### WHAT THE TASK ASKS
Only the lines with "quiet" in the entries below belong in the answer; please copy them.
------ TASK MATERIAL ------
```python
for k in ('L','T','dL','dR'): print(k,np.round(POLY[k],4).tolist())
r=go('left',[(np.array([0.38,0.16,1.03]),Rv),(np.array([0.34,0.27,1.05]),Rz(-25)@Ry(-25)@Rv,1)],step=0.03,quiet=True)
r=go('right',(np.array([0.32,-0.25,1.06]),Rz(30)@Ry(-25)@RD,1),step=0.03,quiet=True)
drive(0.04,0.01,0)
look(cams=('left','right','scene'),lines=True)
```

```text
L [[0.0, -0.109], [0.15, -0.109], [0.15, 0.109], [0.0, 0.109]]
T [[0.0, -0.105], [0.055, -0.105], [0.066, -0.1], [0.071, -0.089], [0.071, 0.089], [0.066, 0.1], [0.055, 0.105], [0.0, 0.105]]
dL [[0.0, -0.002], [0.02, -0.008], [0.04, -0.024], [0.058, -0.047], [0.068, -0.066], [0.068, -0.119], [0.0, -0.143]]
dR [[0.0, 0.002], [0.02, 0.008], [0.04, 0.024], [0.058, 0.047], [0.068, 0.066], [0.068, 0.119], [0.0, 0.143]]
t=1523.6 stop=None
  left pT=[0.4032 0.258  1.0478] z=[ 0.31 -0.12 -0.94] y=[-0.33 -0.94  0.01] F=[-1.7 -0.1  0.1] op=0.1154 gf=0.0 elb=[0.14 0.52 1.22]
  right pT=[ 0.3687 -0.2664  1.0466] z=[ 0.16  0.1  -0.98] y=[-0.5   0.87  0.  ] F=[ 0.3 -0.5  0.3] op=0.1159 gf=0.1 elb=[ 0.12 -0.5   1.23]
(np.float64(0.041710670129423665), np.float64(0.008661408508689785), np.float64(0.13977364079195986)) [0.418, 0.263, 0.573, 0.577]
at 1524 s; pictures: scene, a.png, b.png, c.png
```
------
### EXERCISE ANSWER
r=go('left',[(np.array([0.38,0.16,1.03]),Rv),(np.array([0.34,0.27,1.05]),Rz(-25)@Ry(-25)@Rv,1)],step=0.03,quiet=True)
r=go('right',(np.array([0.32,-0.25,1.06]),Rz(30)@Ry(-25)@RD,1),step=0.03,quiet=True)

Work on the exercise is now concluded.